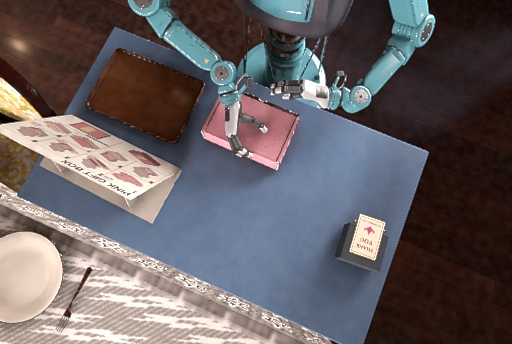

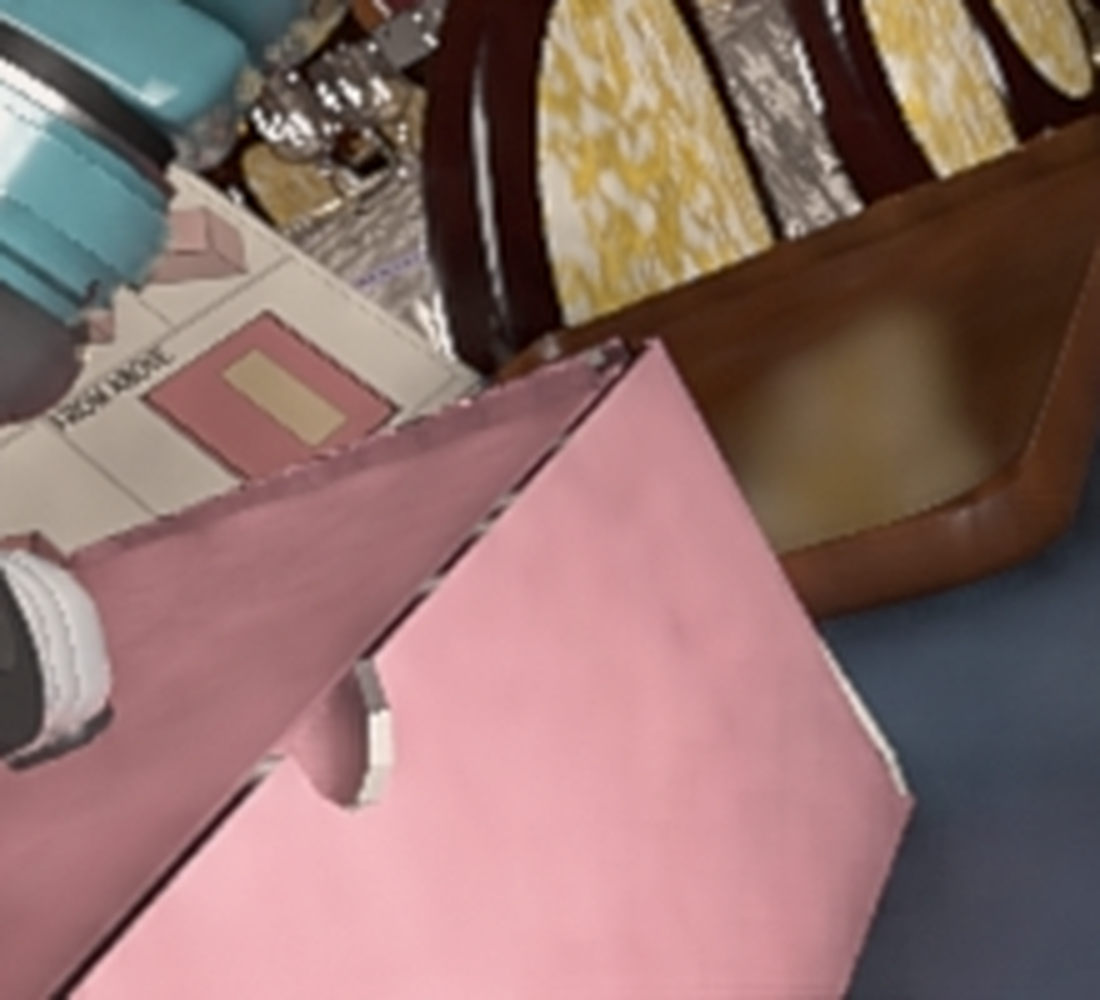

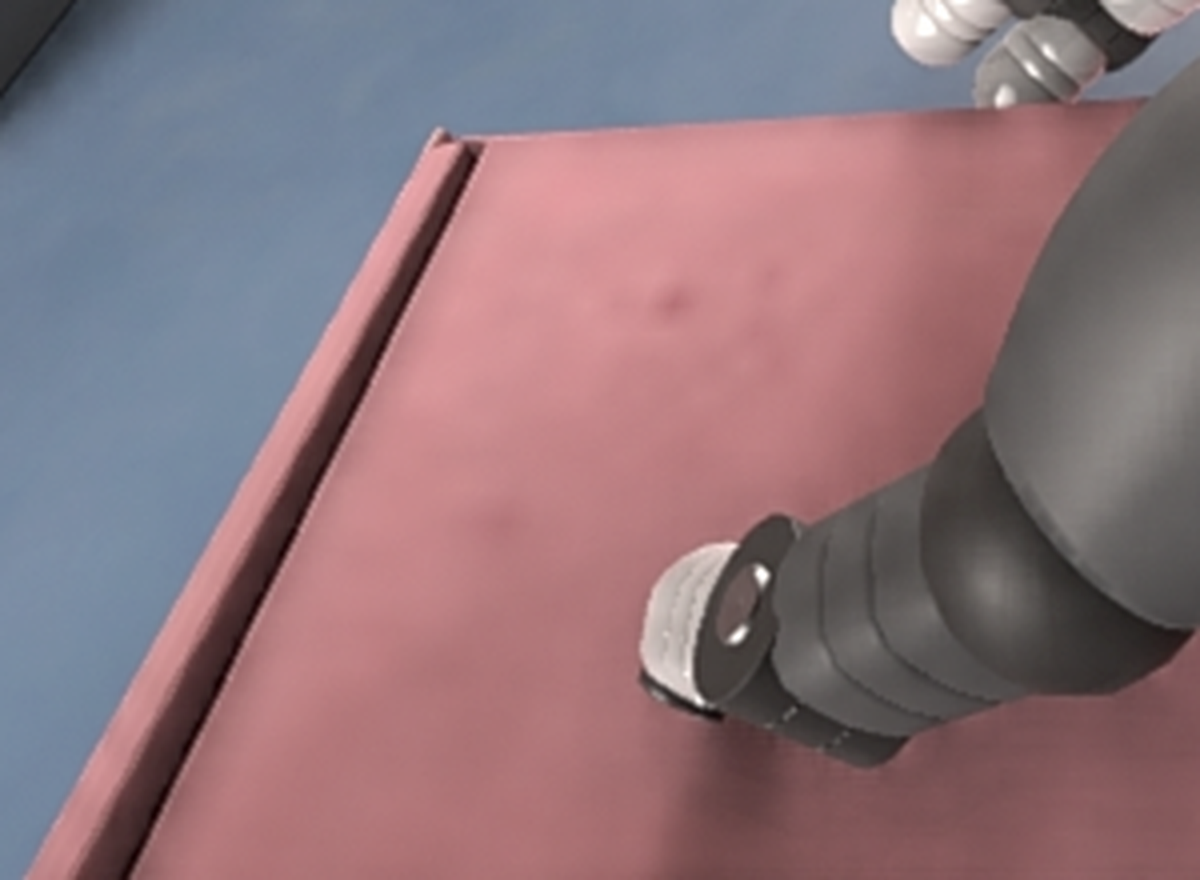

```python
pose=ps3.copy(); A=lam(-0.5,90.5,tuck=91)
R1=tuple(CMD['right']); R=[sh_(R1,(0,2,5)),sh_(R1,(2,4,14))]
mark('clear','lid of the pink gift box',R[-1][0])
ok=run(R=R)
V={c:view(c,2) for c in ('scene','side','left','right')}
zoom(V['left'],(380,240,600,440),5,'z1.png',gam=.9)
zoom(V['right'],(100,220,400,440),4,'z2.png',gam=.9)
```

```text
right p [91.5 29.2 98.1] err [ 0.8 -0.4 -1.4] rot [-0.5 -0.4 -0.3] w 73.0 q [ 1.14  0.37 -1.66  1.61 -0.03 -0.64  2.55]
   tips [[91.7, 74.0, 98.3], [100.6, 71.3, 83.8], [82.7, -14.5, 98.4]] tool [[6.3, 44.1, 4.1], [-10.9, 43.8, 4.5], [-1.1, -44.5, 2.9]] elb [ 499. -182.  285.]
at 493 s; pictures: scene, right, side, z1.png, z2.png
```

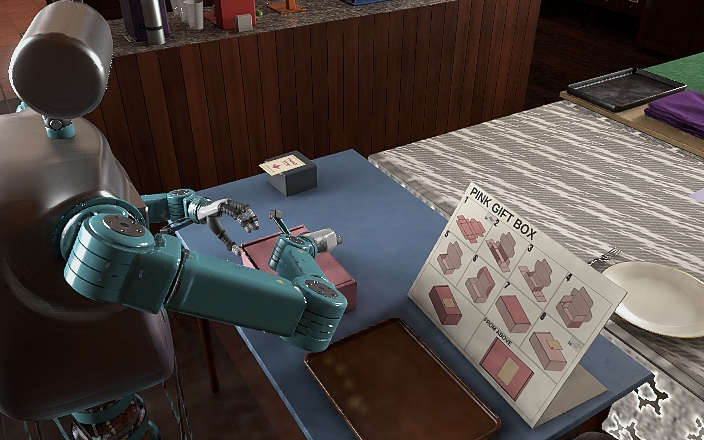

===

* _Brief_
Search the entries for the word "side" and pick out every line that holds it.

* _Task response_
V={c:view(c,2) for c in ('scene','side','left','right')}
at 493 s; pictures: scene, right, side, z1.png, z2.png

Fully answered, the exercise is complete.